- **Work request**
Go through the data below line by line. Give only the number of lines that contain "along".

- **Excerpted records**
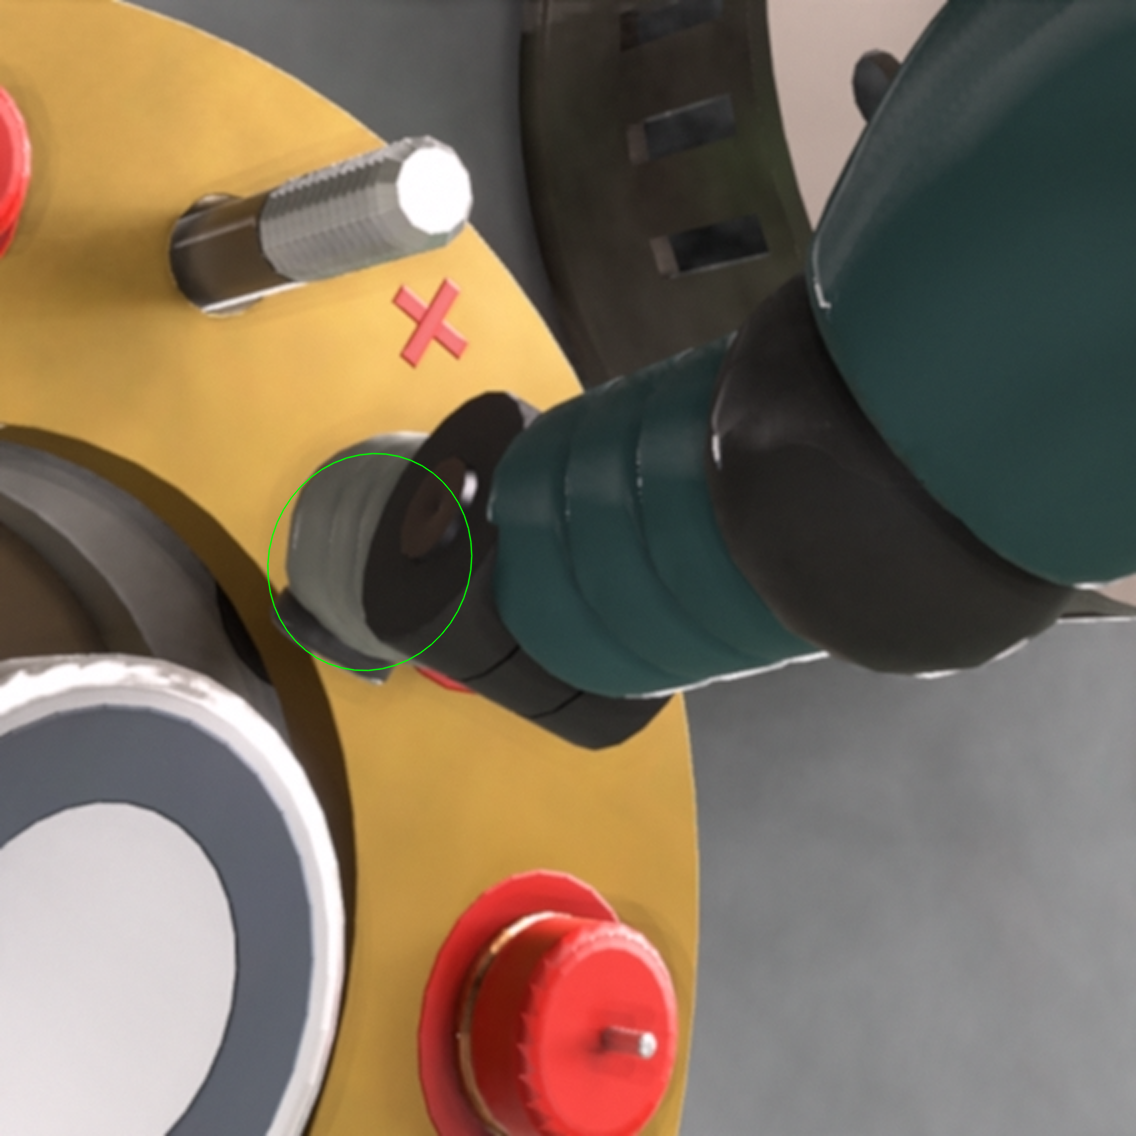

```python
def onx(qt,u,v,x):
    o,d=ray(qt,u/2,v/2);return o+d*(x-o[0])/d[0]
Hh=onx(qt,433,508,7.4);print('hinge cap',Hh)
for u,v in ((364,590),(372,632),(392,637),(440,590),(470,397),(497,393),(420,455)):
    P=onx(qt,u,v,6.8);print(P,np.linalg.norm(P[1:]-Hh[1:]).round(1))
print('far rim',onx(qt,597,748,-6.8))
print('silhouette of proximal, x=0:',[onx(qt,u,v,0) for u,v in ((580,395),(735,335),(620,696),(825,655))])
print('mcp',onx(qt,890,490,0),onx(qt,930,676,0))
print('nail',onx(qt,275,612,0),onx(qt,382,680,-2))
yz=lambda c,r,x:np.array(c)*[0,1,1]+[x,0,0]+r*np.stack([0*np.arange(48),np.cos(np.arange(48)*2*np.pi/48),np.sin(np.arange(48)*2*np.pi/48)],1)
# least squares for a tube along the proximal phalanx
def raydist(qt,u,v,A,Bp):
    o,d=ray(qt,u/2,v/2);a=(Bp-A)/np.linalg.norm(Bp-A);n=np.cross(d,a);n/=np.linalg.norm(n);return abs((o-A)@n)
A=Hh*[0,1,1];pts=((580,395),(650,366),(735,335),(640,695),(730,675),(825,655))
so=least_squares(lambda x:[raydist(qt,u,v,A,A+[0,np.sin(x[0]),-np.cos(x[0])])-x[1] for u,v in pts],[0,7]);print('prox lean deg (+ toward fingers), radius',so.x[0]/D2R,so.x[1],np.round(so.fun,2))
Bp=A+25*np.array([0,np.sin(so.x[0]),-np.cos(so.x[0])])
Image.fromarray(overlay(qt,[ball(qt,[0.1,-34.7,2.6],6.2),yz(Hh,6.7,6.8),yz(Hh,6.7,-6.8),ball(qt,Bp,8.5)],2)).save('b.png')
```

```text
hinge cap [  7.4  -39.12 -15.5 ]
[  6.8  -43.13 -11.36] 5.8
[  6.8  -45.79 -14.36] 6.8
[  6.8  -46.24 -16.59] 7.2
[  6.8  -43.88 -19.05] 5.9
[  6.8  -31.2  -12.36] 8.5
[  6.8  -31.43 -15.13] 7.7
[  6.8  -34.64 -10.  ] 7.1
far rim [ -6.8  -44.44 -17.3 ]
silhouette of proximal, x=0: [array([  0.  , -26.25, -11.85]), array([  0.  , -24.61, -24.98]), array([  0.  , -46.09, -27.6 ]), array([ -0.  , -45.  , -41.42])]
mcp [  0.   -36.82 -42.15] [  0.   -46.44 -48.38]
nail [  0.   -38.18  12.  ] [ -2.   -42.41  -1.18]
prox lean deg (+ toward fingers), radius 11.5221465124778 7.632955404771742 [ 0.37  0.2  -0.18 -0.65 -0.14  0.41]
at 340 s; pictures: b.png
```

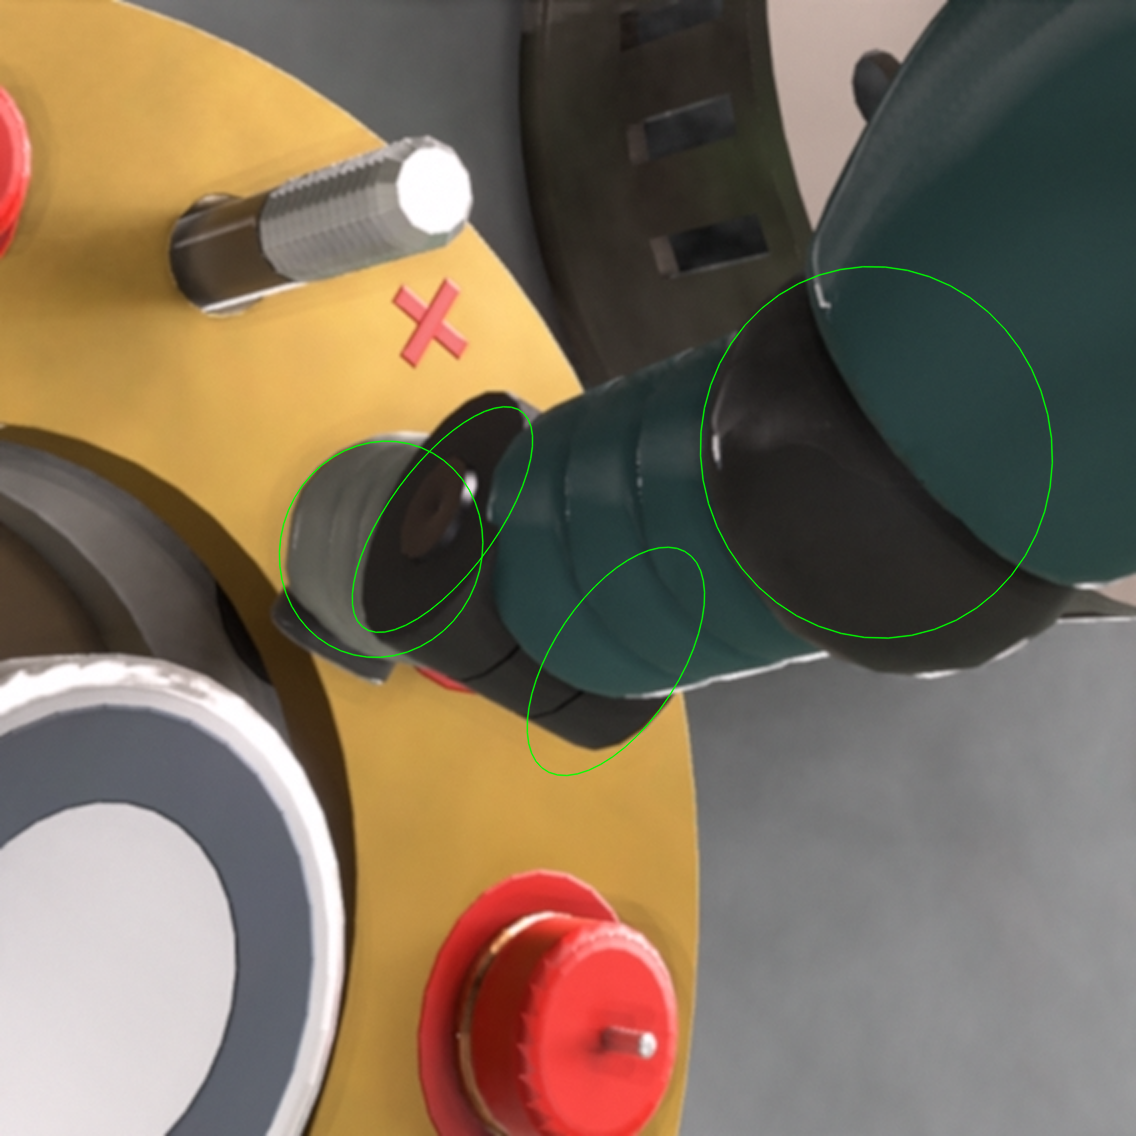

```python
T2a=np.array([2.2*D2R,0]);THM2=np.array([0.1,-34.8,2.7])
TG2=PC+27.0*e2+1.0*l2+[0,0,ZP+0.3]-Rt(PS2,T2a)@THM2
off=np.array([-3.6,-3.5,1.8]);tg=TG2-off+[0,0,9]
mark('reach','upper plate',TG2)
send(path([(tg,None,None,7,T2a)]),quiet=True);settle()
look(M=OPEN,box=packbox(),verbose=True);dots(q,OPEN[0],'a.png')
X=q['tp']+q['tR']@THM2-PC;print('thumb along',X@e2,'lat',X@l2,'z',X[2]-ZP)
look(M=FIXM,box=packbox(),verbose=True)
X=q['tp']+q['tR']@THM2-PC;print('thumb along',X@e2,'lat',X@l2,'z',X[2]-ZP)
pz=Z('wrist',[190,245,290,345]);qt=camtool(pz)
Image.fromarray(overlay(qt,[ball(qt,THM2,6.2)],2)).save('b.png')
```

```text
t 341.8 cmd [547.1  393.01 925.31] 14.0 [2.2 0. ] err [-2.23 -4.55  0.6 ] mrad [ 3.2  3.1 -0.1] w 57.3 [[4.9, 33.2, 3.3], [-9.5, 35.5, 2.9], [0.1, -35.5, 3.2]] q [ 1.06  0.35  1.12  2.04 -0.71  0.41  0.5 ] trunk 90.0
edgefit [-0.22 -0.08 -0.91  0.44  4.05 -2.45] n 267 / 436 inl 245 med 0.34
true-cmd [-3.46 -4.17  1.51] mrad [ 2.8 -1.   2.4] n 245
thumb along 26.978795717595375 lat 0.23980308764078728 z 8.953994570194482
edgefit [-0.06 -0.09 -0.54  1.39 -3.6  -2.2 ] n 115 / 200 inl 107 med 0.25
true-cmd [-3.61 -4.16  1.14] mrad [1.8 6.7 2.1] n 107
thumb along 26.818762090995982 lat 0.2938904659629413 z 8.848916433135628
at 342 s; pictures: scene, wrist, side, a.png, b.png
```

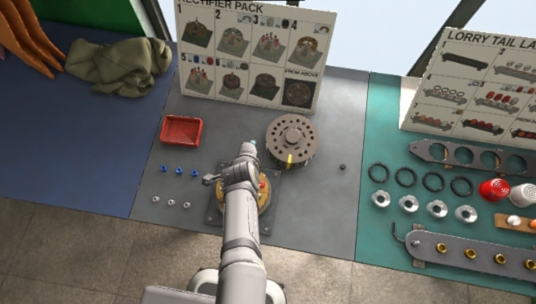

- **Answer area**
5